Statt als Softporno inszeniert Regisseurin Caroline Vignal, mit weiblichem Fingerspitzengefühl, Iris' horizontale Abenteuer als einen Reigen der unter die Haut gehenden Berührungen – etwas, das Iris in ihrem ereignislosen Ehebett ebenso vermisst wie das Begehren und das Begehrtwerden. 

Laure Calamy ist als Frau, die einen zweiten Frühling erlebt, ebenso herzig wie in Vignals Erfolgskomödie »Mein Liebhaber, der Esel & Ich«, in der sie sich, entwaffnend kopflos, ihrem verheirateten Liebhaber in dessen Familienurlaub an die Fersen heftete. Und wenn die strahlende Iris mit ihrem wiederentdeckten juvenilen Draufgängertum ihre allzu braven Teenagertöchter brüskiert, ist dies ein unerwarteter Aha-Moment.

So ist diese Komödie einerseits eine leidlich unterhaltsame und nie vulgäre Variante des im französischen Kino so oft durchdeklinierten Ehebruch-Themas. Wo zuletzt in der Dramödie »Tagebuch einer Pariser Affäre« das Verlieben die größte Gefahr darstellte, ist es hier die Sucht nach Likes und, nun ja, Frischfleisch – was in einer Musicalszene mit dem aufgekratzten »It's raining men«-Ohrwurm verdichtet wird. Dennoch können der komödiantische Drive und die Kapriolen der traumtänzerischen Heldin nicht verdecken, dass auch die Handlung bald an Bodenhaftung verliert. Unglaubwürdig sind nicht nur die supernetten und pflegeleichten Liebhaber und Iris' Beziehung zum nichtsahnenden Ehemann, wobei das Happy End fast krampfhaft altbacken wirkt.

Von Akt zu Akt will der Film anstelle einer Moralpredigt eine Lektion sein, mit der Iris lernt, ihre Bedürfnisse zu erkennen und deren Erfüllung selbst in die Hand zu nehmen.

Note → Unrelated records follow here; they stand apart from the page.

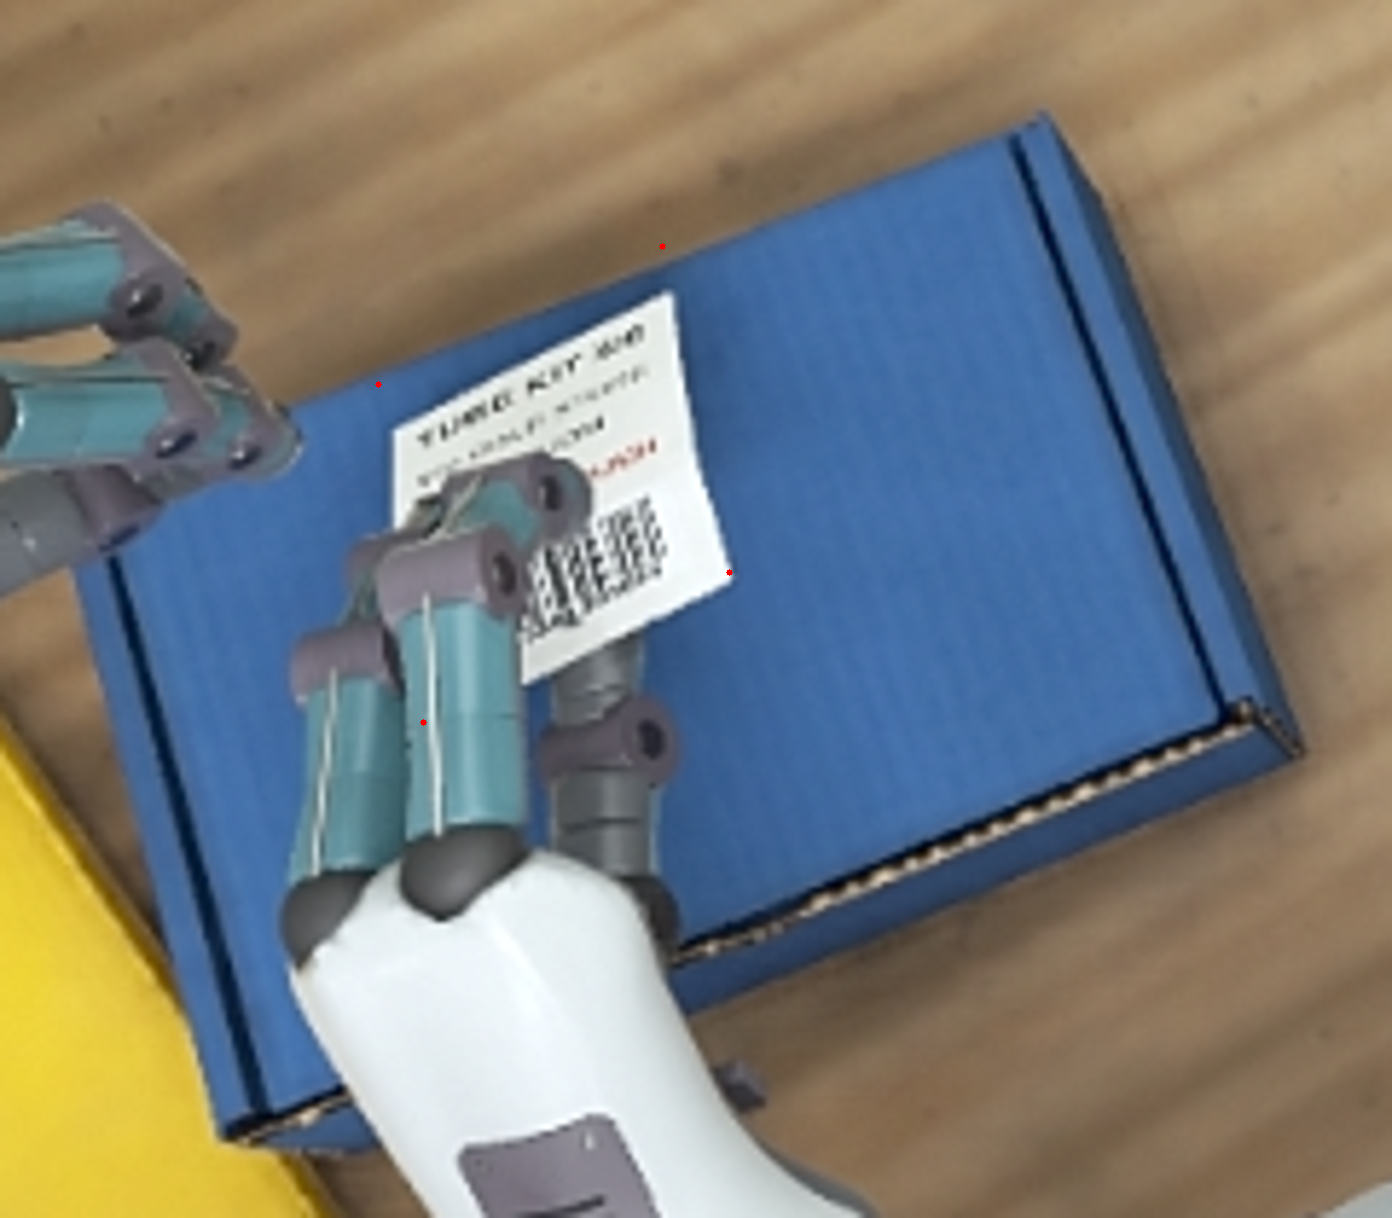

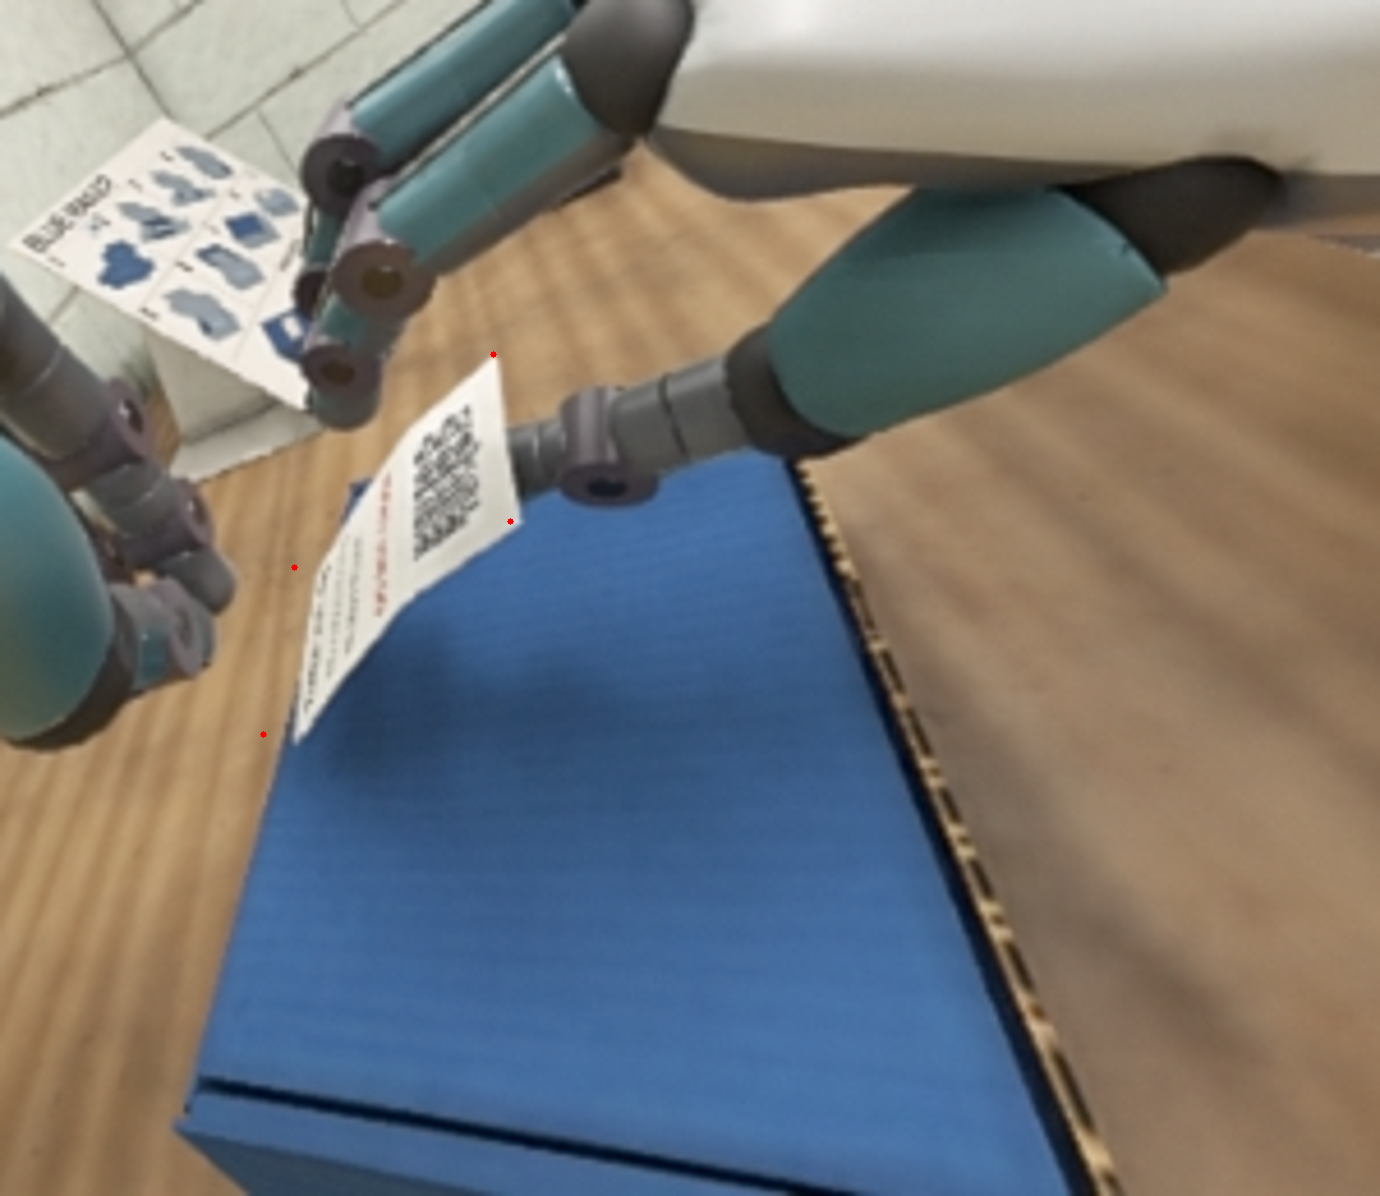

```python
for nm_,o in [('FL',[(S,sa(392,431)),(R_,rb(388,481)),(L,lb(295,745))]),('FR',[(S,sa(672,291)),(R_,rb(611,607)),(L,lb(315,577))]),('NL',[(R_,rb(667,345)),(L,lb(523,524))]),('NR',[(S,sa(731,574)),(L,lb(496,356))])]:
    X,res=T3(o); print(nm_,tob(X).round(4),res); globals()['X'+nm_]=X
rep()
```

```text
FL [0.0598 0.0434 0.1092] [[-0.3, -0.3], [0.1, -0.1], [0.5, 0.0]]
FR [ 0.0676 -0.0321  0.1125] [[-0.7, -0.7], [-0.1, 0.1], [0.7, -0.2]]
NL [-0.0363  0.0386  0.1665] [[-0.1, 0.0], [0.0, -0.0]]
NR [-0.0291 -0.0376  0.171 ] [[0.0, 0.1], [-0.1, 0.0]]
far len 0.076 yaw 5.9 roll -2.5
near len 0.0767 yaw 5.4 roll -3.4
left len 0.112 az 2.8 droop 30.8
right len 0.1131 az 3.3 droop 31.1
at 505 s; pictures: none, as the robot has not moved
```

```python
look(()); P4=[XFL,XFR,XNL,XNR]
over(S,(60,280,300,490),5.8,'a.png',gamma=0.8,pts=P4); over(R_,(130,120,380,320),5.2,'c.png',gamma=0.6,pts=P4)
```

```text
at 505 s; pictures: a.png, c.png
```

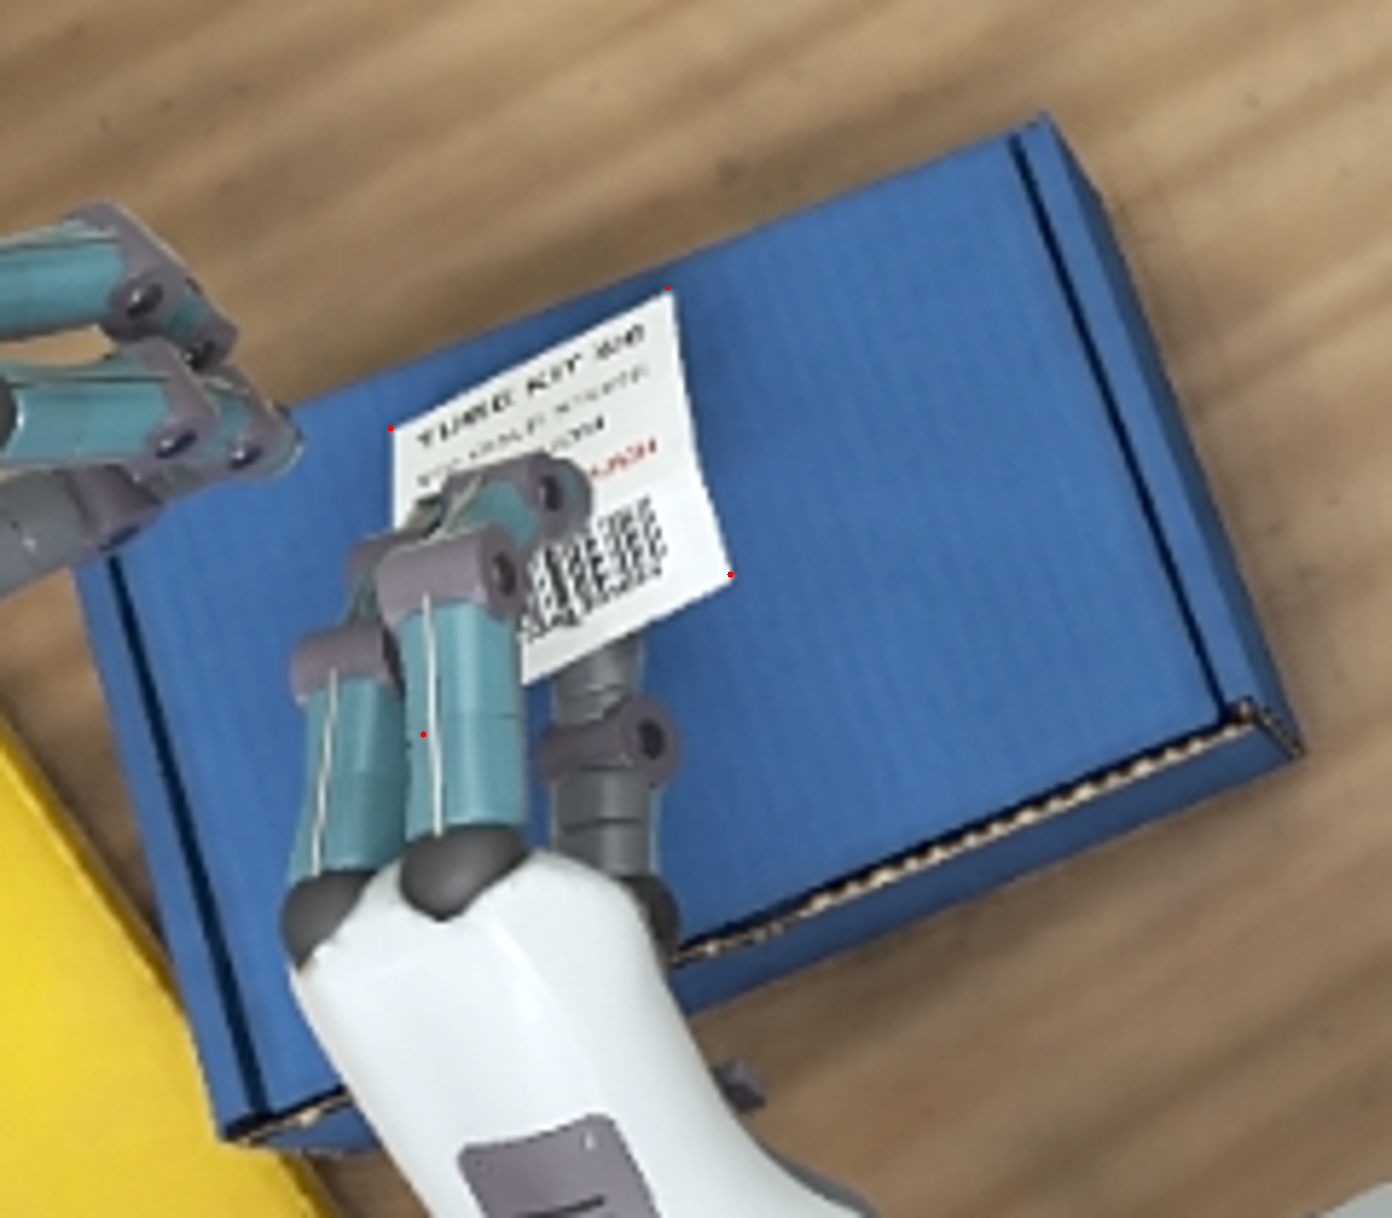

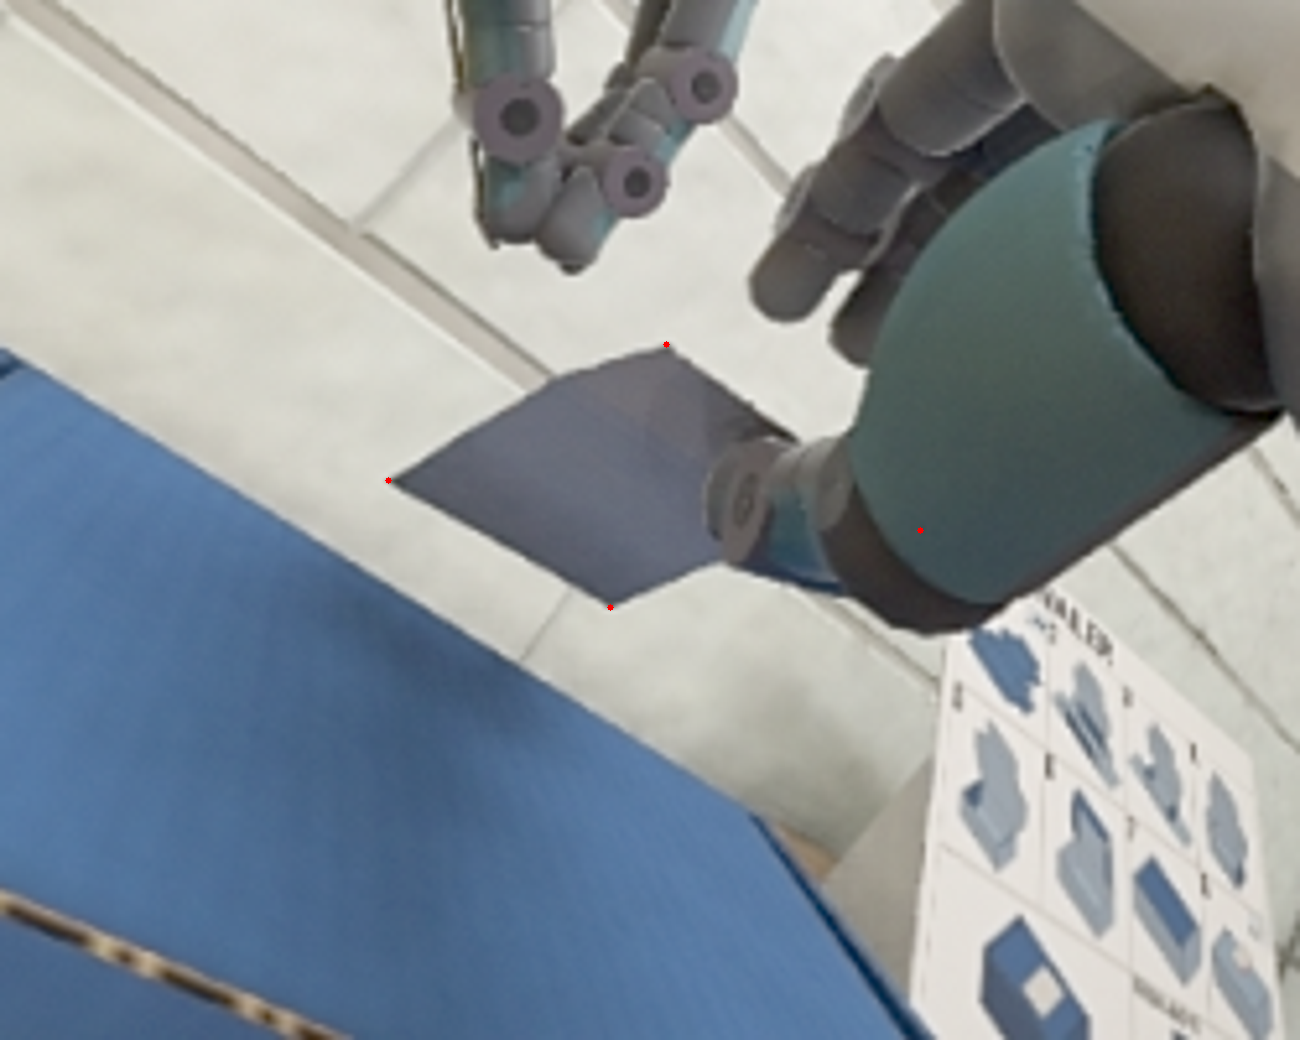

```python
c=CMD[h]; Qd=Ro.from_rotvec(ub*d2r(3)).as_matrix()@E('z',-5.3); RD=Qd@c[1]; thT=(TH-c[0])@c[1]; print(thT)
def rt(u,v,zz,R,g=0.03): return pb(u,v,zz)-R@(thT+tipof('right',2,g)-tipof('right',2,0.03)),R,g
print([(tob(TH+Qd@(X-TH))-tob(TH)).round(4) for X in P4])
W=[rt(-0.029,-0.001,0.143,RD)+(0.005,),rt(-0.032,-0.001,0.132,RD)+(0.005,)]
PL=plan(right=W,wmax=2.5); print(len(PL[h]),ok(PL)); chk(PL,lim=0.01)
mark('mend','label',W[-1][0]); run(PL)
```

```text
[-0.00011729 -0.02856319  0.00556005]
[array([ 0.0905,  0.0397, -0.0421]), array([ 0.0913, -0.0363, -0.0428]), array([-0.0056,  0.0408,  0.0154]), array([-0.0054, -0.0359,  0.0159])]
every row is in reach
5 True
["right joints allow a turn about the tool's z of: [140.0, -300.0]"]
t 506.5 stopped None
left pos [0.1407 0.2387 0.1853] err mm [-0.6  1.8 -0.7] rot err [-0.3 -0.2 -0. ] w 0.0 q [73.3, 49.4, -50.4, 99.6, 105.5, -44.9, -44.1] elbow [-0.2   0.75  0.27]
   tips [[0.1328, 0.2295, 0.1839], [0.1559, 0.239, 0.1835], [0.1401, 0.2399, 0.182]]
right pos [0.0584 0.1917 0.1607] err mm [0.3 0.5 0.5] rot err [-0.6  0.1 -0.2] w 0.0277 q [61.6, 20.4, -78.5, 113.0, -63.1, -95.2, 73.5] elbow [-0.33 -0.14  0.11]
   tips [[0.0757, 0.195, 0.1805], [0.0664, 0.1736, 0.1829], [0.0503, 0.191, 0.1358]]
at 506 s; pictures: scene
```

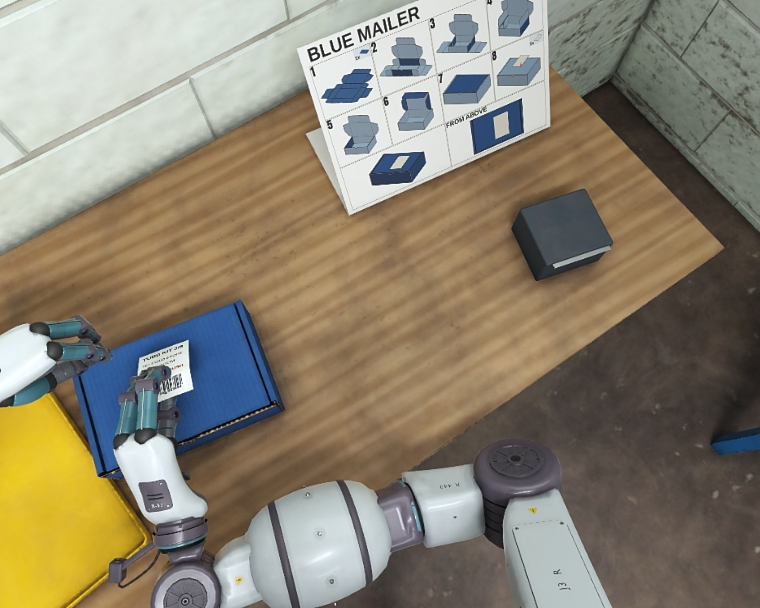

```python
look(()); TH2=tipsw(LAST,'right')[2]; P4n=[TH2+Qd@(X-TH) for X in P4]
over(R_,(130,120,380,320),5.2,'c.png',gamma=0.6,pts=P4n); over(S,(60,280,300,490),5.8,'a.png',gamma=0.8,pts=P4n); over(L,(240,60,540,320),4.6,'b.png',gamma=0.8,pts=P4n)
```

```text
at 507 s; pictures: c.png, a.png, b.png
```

Die augenzwinkernde Botschaft weiblicher Selbstermächtigung aber ist eingebettet in eine märchenhaft geschönte Welt, in der die Machtverhältnisse zwischen den Geschlechtern weitgehend ignoriert werden. Gerade in einer feministisch angehauchten Komödie ist dieses Sich-dumm-Stellen hinsichtlich der Gefahren, die weiblichen Libertins drohen, auch ärgerlich.